Piccoli errori di modellazione possono accumularsi più velocemente di quanto previsto in precedenza quando i fisici combinano più eventi di onde gravitazionali (come le collisioni di buchi neri) per testare la teoria della relatività generale di Albert Einstein, come suggeriscono i ricercatori dell’Università di Birmingham nel Regno Unito.
I risultati, pubblicati il 16 giugno sulla rivista iScience, suggeriscono che i cataloghi con un minimo di 10-30 eventi con un rapporto segnale-rumore di fondo di 20 (tipico per gli eventi utilizzati in questo genere di test) potrebbero fornire deviazioni fuorvianti dalla relatività generale, indicando erroneamente una nuova fisica che non esiste.

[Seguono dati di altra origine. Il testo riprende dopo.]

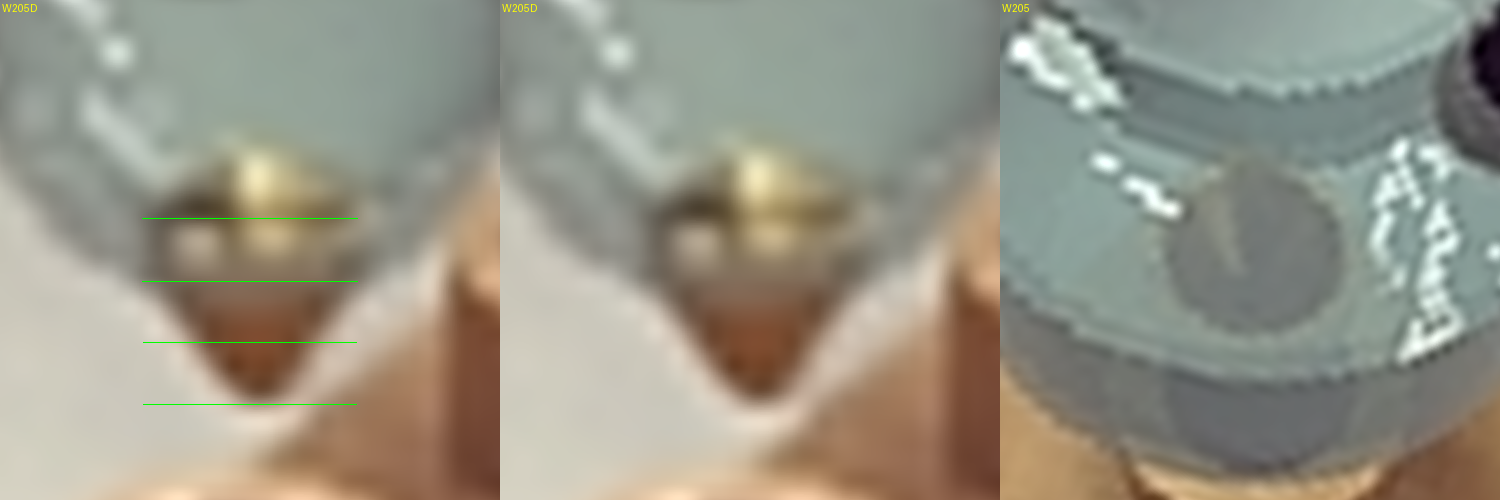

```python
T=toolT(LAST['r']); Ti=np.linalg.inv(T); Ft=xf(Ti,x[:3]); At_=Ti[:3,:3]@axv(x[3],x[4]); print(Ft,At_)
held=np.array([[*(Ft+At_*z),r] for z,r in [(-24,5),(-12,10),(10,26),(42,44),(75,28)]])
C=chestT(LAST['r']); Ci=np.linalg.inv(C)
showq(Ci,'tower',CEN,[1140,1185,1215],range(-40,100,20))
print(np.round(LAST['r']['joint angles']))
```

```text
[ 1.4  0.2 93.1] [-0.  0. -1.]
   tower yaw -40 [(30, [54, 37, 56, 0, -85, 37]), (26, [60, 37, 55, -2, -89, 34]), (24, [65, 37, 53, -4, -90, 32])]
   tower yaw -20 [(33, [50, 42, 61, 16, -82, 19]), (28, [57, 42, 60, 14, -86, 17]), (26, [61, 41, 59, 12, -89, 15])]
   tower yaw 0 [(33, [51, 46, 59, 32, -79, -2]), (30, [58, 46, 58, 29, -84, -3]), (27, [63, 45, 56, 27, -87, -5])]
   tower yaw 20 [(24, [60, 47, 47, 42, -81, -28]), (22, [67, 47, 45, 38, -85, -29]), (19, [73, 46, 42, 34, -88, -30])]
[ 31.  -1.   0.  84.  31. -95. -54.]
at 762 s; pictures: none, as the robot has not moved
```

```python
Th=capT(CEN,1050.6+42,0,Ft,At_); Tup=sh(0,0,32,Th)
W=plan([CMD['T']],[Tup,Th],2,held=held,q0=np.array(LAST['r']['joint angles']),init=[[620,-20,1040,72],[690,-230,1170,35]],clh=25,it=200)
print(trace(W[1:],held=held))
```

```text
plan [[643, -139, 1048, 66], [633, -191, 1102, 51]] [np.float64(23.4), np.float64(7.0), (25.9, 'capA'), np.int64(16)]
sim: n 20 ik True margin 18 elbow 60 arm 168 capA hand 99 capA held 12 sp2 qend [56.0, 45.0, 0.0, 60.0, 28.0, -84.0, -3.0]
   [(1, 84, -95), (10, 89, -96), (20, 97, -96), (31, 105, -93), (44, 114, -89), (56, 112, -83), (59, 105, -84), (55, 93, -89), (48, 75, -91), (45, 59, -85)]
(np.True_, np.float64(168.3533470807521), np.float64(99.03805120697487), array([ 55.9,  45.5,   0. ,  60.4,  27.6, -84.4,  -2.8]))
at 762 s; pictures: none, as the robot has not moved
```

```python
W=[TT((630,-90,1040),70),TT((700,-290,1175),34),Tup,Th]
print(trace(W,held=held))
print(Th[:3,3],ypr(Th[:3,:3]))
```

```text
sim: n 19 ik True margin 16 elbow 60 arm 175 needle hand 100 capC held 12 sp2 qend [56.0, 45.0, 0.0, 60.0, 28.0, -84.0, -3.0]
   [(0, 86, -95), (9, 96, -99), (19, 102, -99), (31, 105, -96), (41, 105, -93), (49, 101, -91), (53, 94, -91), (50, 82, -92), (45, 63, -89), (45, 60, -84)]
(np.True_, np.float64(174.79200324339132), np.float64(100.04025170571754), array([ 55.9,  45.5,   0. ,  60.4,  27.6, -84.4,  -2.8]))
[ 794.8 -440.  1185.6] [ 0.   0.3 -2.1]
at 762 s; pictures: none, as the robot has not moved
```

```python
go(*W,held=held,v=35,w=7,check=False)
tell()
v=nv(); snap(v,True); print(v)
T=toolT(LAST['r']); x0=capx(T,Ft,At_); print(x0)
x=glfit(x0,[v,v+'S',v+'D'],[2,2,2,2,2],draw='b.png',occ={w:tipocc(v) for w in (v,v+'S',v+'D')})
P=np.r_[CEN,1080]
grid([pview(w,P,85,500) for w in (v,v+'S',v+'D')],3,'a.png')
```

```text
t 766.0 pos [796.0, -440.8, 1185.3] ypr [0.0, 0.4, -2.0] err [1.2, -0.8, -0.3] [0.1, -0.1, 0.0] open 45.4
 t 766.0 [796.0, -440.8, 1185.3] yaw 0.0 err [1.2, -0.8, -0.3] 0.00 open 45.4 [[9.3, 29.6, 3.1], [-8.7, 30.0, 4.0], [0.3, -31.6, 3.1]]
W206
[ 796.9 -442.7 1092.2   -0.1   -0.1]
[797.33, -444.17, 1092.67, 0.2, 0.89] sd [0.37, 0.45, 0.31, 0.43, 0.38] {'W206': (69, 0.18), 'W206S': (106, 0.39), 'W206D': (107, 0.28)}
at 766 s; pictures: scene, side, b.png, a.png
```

Poiché questo è vicino alla dimensione degli attuali cataloghi utilizzati per valutare la teoria di Einstein, gli autori concludono che i fisici dovrebbero procedere con cautela quando eseguono tali esperimenti.

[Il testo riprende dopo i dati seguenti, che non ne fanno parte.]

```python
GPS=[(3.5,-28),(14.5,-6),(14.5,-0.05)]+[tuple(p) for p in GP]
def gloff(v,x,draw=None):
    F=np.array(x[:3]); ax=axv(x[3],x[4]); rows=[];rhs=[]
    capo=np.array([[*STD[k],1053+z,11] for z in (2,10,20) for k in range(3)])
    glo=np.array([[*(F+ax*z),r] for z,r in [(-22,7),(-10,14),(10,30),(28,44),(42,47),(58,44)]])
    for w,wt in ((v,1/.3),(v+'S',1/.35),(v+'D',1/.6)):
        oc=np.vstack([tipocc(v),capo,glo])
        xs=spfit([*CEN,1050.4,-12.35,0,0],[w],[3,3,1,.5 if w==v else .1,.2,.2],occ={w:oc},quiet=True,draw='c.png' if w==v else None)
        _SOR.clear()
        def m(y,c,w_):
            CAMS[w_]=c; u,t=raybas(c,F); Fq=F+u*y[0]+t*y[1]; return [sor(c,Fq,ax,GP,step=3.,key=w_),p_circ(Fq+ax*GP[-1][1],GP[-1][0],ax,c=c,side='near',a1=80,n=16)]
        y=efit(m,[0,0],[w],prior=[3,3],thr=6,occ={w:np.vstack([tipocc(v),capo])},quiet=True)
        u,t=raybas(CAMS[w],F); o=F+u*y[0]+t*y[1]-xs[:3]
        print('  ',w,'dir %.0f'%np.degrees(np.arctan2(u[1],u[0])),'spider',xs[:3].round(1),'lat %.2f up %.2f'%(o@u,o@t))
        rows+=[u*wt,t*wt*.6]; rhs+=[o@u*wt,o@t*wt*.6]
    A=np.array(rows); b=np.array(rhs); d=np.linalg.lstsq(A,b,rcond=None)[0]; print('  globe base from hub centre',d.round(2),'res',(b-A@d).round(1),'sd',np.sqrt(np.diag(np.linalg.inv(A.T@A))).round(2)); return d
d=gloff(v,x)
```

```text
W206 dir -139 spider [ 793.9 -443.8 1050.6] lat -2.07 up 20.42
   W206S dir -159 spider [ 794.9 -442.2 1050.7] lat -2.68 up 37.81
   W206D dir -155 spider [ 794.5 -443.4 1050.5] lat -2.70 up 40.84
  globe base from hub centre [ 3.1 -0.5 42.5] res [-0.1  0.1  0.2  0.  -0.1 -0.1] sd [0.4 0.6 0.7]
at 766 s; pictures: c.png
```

Testare la relatività generale
“Testare la relatività generale con cataloghi di eventi di onde gravitazionali è un’area di ricerca molto nuova“, afferma Christopher J. Moore, docente presso la School of Physics and Astronomy & Institute for Gravitational Wave Astronomy presso l’Università di Birmingham nel Regno Unito e autore principale dello studio.

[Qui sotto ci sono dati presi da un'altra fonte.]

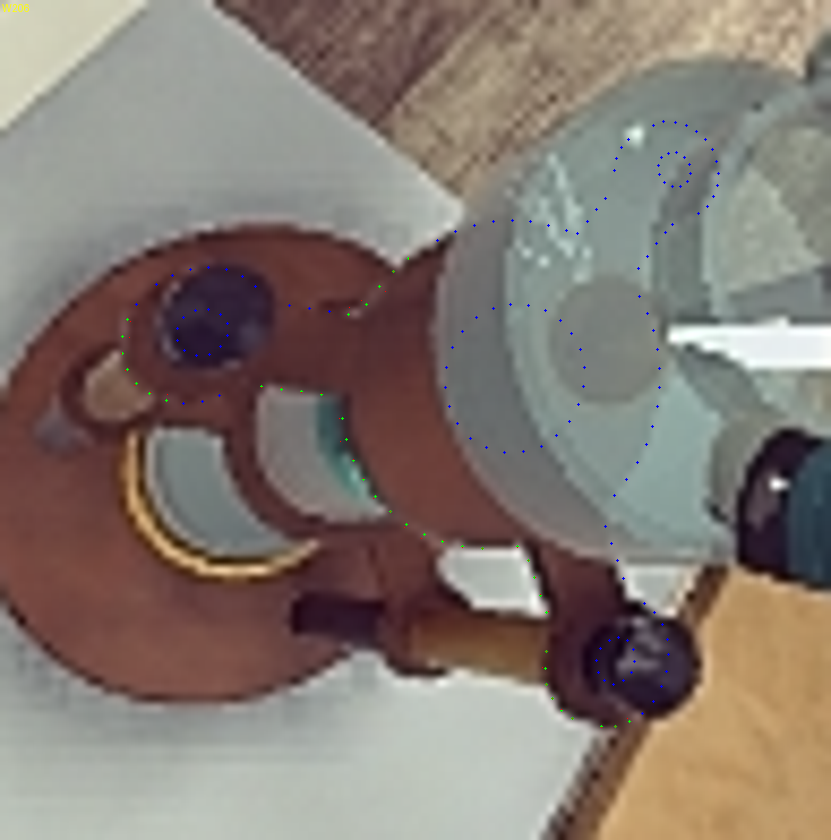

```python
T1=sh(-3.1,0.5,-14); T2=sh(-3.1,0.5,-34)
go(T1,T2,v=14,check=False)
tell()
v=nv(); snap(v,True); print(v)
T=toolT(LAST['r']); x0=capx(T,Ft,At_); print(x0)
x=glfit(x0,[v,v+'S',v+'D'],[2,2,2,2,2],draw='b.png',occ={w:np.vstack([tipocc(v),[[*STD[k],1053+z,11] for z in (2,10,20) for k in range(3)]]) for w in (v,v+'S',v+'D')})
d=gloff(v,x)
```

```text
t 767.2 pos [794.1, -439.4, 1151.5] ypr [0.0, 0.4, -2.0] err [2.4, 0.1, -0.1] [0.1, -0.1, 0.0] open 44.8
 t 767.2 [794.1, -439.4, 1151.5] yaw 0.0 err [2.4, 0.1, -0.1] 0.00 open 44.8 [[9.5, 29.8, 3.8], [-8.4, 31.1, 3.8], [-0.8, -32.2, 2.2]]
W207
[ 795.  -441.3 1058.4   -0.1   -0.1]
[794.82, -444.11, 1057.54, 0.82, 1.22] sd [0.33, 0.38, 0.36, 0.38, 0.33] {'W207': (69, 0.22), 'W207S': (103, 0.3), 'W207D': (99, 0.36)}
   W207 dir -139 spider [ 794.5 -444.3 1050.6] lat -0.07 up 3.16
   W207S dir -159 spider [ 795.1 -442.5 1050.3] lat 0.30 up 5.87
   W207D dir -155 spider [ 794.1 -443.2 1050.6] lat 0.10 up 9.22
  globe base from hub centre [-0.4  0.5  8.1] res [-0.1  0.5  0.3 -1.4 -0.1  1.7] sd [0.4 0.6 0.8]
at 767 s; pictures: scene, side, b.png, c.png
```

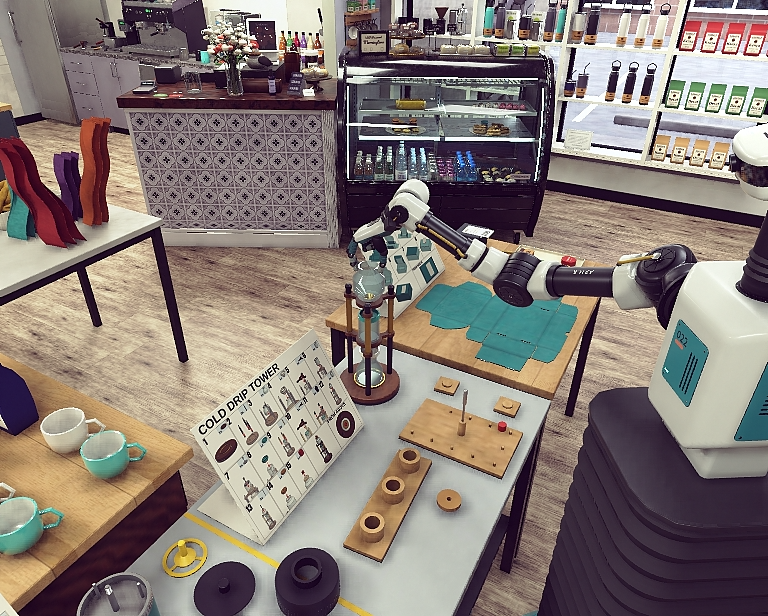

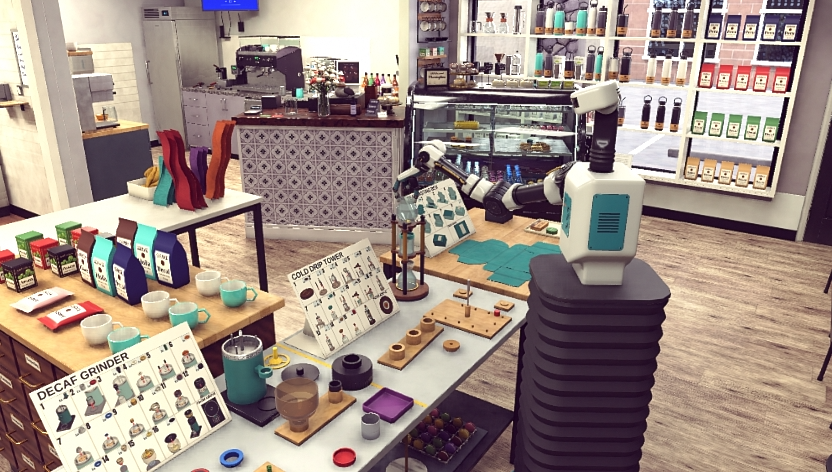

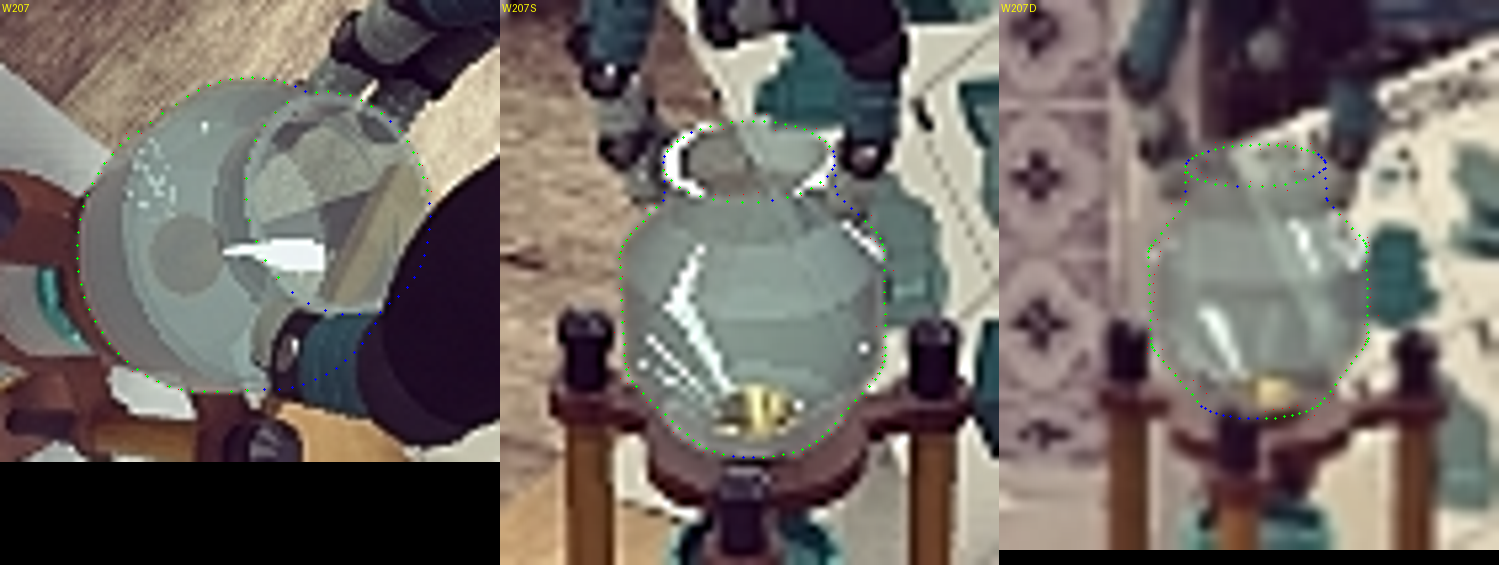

“Questo è uno dei primi studi a esaminare in dettaglio l’importanza degli errori dei modelli teorici in questo nuovo tipo di test. Sebbene sia ben noto che gli errori nei modelli teorici devono essere trattati con attenzione quando si tenta di testare una teoria, siamo rimasti sorpresi dalla rapidità con cui possono accumularsi piccoli errori di modello quando inizi a combinare gli eventi nei cataloghi.”
Nel 1916, Einstein pubblicò la sua teoria della relatività generale, che spiega come oggetti celesti massicci deformano il tessuto interconnesso di spazio e tempo, dando luogo alla gravità.
La teoria prevede che incidenti violenti nello spazio esterno come le collisioni di buchi neri deformino lo spazio-tempo così gravemente da produrre increspature chiamate onde gravitazionali, che si propagano nello spazio alla velocità della luce.
Strumenti come LIGO e Virgo hanno ora rilevato segnali di onde gravitazionali generati da dozzine di buchi neri in fusione, che i ricercatori hanno utilizzato per mettere alla prova la teoria di Einstein. Per testare ulteriormente la teoria, i fisici la stanno ora testando su cataloghi di più eventi di onde gravitazionali raggruppati.
“Quando mi sono interessato alla ricerca sulle onde gravitazionali, una delle principali attrazioni è stata la possibilità di eseguire nuovi e più severi test della relatività generale“, afferma Riccardo Buscicchio, Ph.D. studente presso la School of Physics and Astronomy & Institute for Gravitational Wave Astronomy e coautore dello studio.
“La teoria è fantastica e ha già superato una serie impressionante di altri test. Ma sappiamo da altre aree della fisica che non può essere completamente corretta. Cercare di trovare esattamente dove fallisce è una delle domande più importanti in fisica“.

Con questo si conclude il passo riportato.